- Education: Union College (B.S., 1999)
- Occupations: Business executive; real estate investor
- Organization(s): Prime Group Holdings; Prime Storage Personal estimated Net Worth in excess of $3 billion
- Title: Founder, owner, principal and CEO, Prime Group Holdings
- Board member of: Trustee, Union College
- Spouse: Lisa Moser
- Children: 2
- Website: goprimegroup.com

= Robert Moser (business executive) =

American real estate investor and business executive

Robert J. Moser is an American business executive and real estate investor. He is the founder, owner, principal and chief executive officer of Prime Group Holdings, a Saratoga Springs, New York–based private equity real estate firm best known for investing in self‑storage assets under the Prime Storage brand. In 2023 the firm closed its third flagship fund at $2.5 billion—reported at the time as the largest dedicated self‑storage fund on record—and by 2024 said it managed well over $10 billion for a global institutional base.

== Early life and education ==
Moser earned a B.S. from Union College in 1999. He was elected to the Union College Board of Trustees in 2018.

== Career ==
Moser founded Prime Group Holdings in 2013 in Saratoga Springs, New York, to pursue a consolidation strategy in self‑storage real estate through the Prime Storage platform. The company has since expanded across the United States and Canada, including portfolio acquisitions totaling roughly 1.7 million square feet in 2024.

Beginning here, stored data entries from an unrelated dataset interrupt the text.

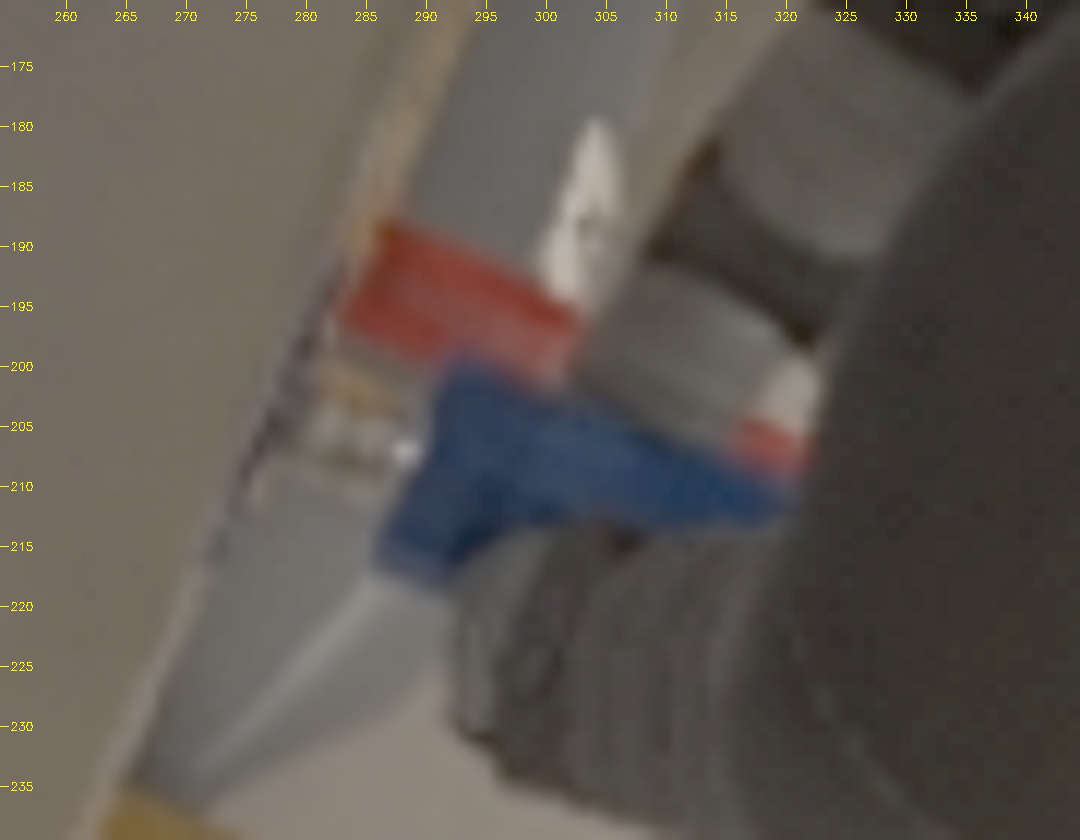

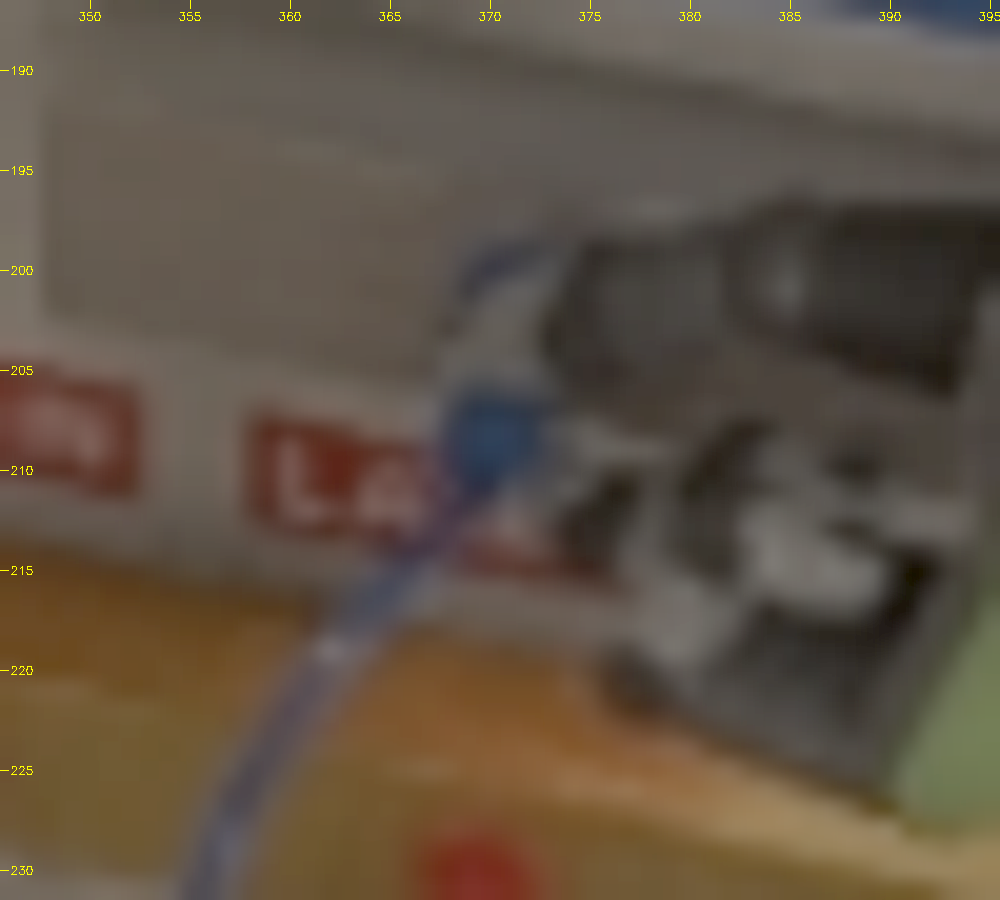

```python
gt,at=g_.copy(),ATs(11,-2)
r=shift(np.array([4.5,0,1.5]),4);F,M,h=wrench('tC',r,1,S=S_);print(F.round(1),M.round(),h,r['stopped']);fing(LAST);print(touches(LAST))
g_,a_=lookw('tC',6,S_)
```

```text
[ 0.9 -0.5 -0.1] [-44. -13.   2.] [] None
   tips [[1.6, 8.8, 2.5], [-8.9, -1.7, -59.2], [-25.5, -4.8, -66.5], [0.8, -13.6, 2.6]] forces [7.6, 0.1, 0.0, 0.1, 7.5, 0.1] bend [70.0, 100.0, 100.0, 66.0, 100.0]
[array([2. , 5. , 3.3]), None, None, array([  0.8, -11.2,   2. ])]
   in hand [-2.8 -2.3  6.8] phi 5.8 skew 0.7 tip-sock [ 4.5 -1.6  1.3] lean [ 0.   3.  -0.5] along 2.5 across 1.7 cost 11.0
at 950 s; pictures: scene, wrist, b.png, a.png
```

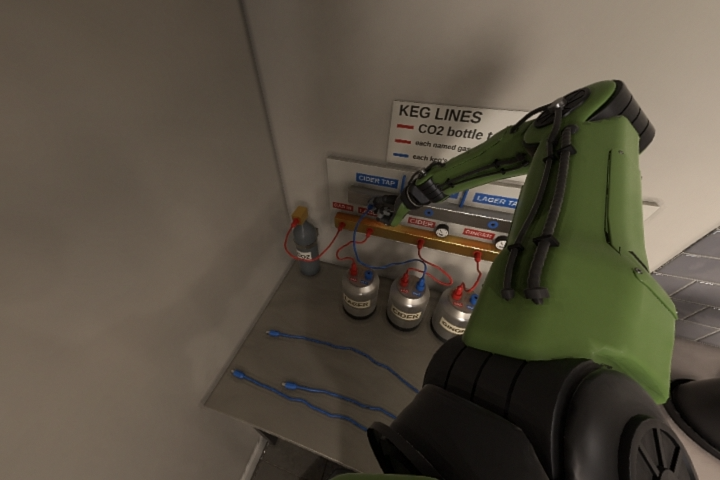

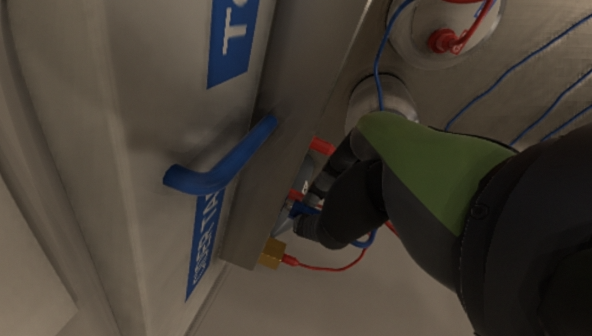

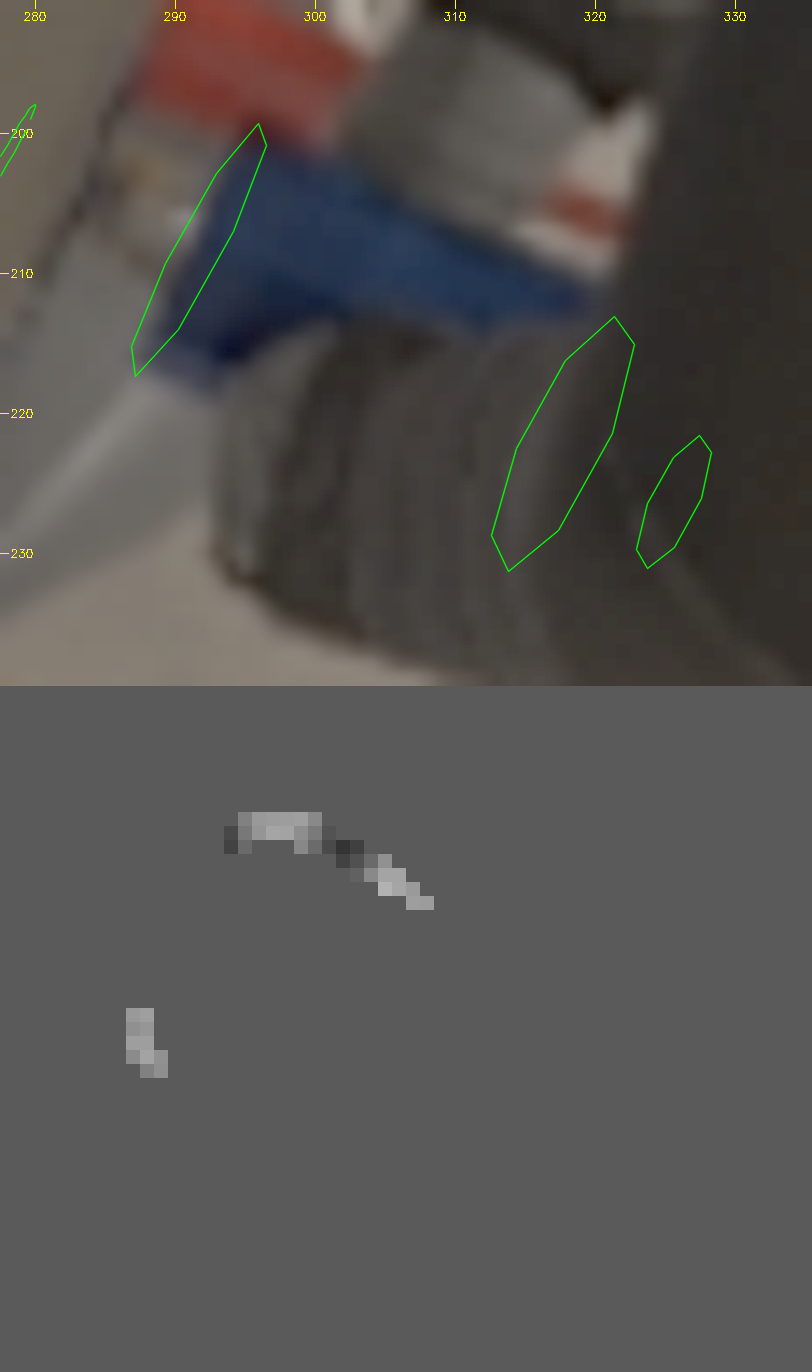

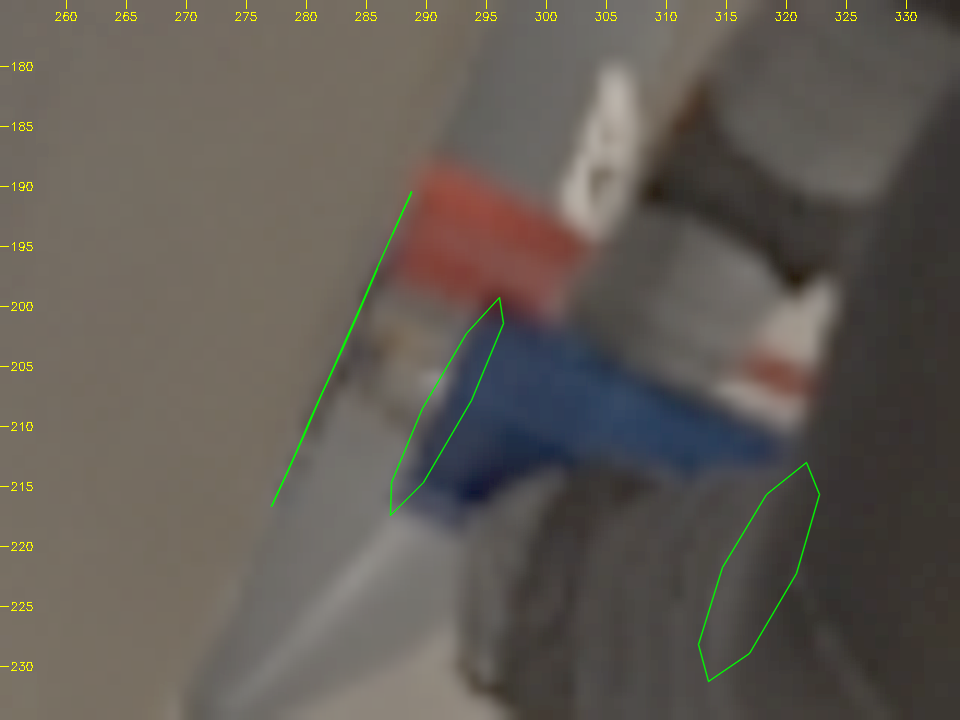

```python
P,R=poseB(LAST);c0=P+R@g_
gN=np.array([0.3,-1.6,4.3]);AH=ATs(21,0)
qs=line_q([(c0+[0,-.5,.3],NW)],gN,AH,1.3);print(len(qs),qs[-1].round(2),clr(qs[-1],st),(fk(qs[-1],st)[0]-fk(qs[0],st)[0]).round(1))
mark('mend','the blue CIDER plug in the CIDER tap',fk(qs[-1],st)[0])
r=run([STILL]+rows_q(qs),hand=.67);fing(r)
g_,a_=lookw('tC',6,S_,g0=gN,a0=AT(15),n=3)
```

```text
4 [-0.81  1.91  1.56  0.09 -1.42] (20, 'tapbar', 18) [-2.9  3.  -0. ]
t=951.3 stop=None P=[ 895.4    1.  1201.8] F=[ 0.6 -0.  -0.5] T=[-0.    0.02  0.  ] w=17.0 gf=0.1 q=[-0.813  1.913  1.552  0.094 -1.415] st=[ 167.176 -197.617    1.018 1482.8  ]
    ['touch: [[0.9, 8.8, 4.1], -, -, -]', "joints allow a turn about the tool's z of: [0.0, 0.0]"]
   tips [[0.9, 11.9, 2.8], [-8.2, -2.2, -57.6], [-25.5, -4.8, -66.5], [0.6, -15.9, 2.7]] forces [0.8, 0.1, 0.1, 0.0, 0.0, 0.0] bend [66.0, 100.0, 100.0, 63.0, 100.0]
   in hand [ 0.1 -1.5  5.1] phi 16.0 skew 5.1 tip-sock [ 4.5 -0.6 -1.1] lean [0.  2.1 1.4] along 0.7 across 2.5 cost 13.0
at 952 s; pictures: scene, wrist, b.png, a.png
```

In January 2023, Prime Group closed Prime Storage Fund III, LP with $2.5 billion of commitments, described by trade and business outlets as the largest dedicated self‑storage fund raised to date.

== Philanthropy ==
Moser and his family have supported regional health care initiatives in Upstate New York. In 2017–2018, the family donated $5 million to Albany Medical Center to help fund a pediatric emergency department and support the Cleft‑Craniofacial Center.

== Personal life ==
Moser is based in Saratoga Springs, New York. He is married to Lisa Moser, a co‑owner and executive at Prime Group Holdings; they have two children.